The little man's figure dilated, and his voice gathered strength as he laid bare before Annele her false pride and her hard-heartedness towards Franzl. Annele's eyes flashed at the mention of Franzl.

So the secret was out. It was she, the thievish, hypocritical old woman, who had brought this upon her, and turned all against her. No cat ever mangled a mouse with greater pleasure than Annele now pulled to pieces old Franzl.

"If I could but have her once in my clutches!" she snarled.

The minister waited till her fury had spent itself. "You make yourself out to be wicked and vindictive," he said; "but I still maintain you are not so at heart."
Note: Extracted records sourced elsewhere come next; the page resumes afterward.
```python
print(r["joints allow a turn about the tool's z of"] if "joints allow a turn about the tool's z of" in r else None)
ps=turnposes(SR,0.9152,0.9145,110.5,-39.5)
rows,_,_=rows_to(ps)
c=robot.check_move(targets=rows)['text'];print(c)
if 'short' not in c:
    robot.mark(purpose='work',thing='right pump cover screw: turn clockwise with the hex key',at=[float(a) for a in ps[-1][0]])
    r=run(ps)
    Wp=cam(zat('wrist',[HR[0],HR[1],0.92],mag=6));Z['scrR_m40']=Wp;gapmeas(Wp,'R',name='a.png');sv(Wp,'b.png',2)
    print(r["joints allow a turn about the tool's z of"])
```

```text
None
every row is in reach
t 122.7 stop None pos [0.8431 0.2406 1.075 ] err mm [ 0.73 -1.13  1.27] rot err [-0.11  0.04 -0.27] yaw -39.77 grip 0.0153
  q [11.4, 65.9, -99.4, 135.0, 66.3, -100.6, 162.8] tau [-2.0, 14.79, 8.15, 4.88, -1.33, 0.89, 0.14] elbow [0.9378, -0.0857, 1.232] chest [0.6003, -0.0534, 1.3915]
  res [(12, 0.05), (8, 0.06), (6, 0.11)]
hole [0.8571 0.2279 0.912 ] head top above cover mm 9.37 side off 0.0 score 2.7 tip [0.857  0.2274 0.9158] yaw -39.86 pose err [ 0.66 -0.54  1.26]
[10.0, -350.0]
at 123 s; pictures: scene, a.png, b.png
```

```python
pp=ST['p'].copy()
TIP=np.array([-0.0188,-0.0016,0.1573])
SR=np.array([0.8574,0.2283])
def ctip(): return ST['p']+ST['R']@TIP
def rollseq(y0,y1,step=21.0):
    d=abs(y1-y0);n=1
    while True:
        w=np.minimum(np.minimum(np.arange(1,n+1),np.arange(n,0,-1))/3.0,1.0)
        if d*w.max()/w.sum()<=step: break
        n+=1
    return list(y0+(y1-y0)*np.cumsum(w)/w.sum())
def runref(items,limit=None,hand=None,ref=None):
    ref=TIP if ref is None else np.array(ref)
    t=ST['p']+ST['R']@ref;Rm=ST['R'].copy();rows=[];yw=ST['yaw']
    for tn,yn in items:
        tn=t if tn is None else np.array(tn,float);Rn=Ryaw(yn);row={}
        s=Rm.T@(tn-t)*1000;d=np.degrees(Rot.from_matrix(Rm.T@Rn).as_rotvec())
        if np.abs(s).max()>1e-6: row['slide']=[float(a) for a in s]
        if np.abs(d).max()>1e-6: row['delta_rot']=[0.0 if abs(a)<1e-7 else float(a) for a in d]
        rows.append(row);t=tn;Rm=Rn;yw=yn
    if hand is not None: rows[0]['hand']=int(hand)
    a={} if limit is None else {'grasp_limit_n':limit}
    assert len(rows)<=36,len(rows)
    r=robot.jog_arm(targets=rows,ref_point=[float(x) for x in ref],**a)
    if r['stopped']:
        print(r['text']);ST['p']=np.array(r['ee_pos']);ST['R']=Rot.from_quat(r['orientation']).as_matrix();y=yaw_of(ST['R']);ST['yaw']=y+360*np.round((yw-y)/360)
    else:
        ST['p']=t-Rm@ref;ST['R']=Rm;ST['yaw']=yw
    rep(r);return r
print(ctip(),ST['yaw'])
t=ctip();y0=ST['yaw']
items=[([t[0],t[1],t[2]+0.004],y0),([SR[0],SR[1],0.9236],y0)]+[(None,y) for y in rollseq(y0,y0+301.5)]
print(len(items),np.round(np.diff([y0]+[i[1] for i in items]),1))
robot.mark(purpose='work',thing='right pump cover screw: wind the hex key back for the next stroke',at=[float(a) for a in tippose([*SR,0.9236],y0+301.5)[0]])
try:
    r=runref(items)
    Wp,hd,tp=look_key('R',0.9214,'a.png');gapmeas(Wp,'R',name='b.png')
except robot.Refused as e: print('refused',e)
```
Then Annele cried to think she should be so sadly changed; it was not like her to be so angry. It was all because she had nothing to do; was not allowed to be earning anything. She was not made to keep house for a petty clockmaker; she was made to be a landlady. If the minister would only help her to be landlady, she promised he should never see another spark of anger or cruelty in her.

The minister admitted that she had all the requisite qualities for a landlady, and promised to do everything in his power to make her one; but implored her, as she kissed his hands in gratitude, not to trust for her improvement to any external circumstances.

"You are not yet subdued by your grief and humiliation. Your pride is your sin, the cause of unhappiness to you and yours. God forbid you should need the loss of husband or children to bring you to your better self!"

Annele's seat was opposite the mirror, and as she caught the reflection of her face in the glass there seemed to be a cobweb floating before it. She passed her hand several times across her face.

The minister got up to go, but Annele begged him to sit with her a little longer; she could think better when he was by.

The two sat in silence. No sound was heard except the ticking of the clocks. Annele's lips moved, but no voice came from them. She kissed his hand devoutly when he at last departed, and he said: "If you feel yourself worthy, if your heart is softened, really softened, come to the communion to-morrow. God bless you!"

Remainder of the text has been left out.